First, we need to write the equation for the surface seismic wave. The general form of a harmonic wave equation is: \(y(x,t) = A \sin(kx - \omega t + \phi)\). In this exercise, we are given the amplitude, period, and wavelength, so we can find the wave number (\(k\)) and angular frequency (\(\omega\)) using the following formulas: \(k = \dfrac{2\pi}{\lambda}\) and \(\omega = \dfrac{2\pi}{T}\), where \(\lambda\) is the wavelength and \(T\) is the period.

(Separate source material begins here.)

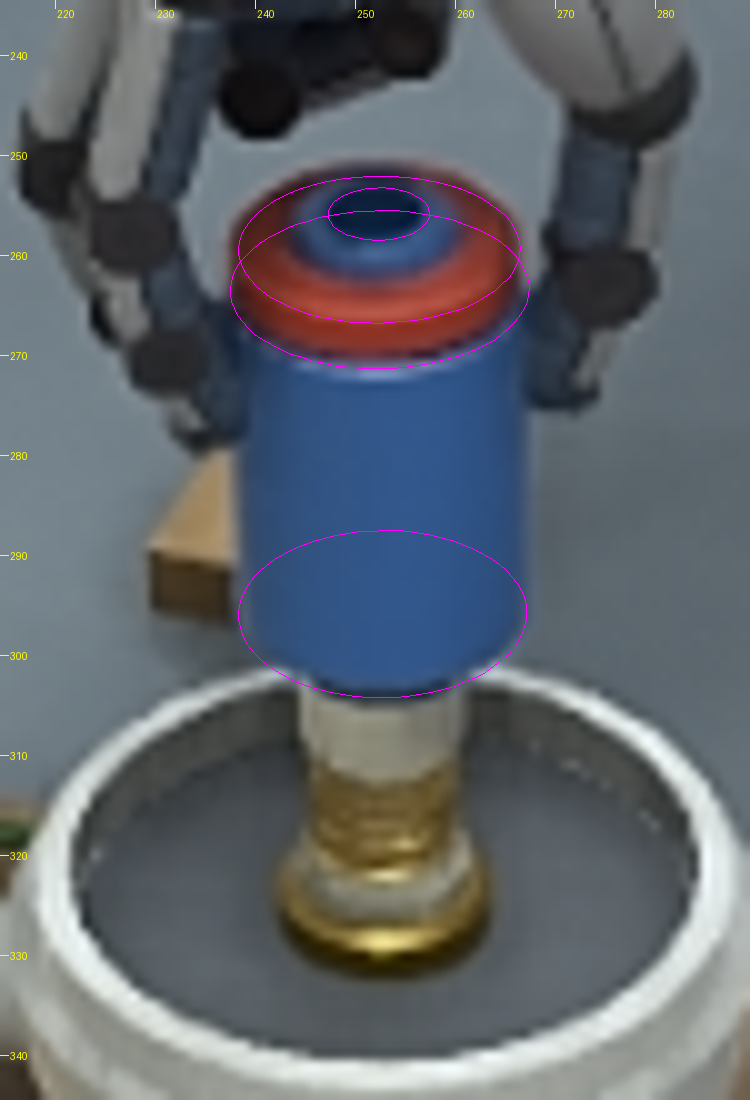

Using the given values, we have: \(A = 2.0\,\text{cm}=0.02\,\text{m}\); \(\lambda = 4.0\, \text{km} = 4000\,\text{m}\); \(T = 4.0\,\text{s}\) Now, let's calculate the wave number (\(k\)) and angular frequency (\(\omega\)): \(k=\dfrac{2\pi}{\lambda}=\dfrac{2\pi}{4000}\, \text{m}^{-1}\) and \(\omega=\dfrac{2\pi}{T}=\dfrac{2\pi}{4}\, \text{s}^{-1}\) Assuming the wave is harmonic and the phase constant (\(\phi\)) is \(0\), we can write the wave equation: \(y(x,t)= 0.02\,\text{m}\, \sin\left(\dfrac{2\pi}{4000} x - \dfrac{2\pi}{4} t \right)\) Since the wave is moving along the \(-x\) -axis, we can modify the equation to: \(y(x,t)= 0.02\,\text{m}\, \sin\left(\dfrac{2\pi}{4000} (-x) - \dfrac{2\pi}{4} t \right)\).

Compute the maximum ground speed

The maximum ground speed (i.e., particle speed) can be obtained by computing the derivative of the wave function \(y(x,t)\) with respect to time (\(t\)) and setting \(x=0\): \(V_{max} = \left|\dfrac{\partial y(x,t)}{\partial t}\right|_{x=0}\) We differentiate the wave function with respect to time: \(\dfrac{\partial y(x,t)}{\partial t} = -0.02(\dfrac{2\pi}{4})\,\text{m}\, \cos\left(\dfrac{2\pi}{4000} (-x) - \dfrac{2\pi}{4} t \right)\) Evaluate the expression for the maximum ground speed at \(x=0\): \(V_{max} = \left| -0.02(\dfrac{2\pi}{4})\,\text{m}\, \right| = 0.01\pi\, \text{m/s}\) The maximum ground speed as the wave moves by is \(0.01\pi\, \text{m/s}\).

Determine the wave speed

Finally, to determine the wave speed (\(v\)), we can use the equation: \(v = \dfrac{\lambda}{T}\) Using the given values, we have: \(v = \dfrac{4000\,\text{m}}{4\,\text{s}}= 1000\,\text{m/s}\) The wave speed is \(1000\, \text{m/s}\).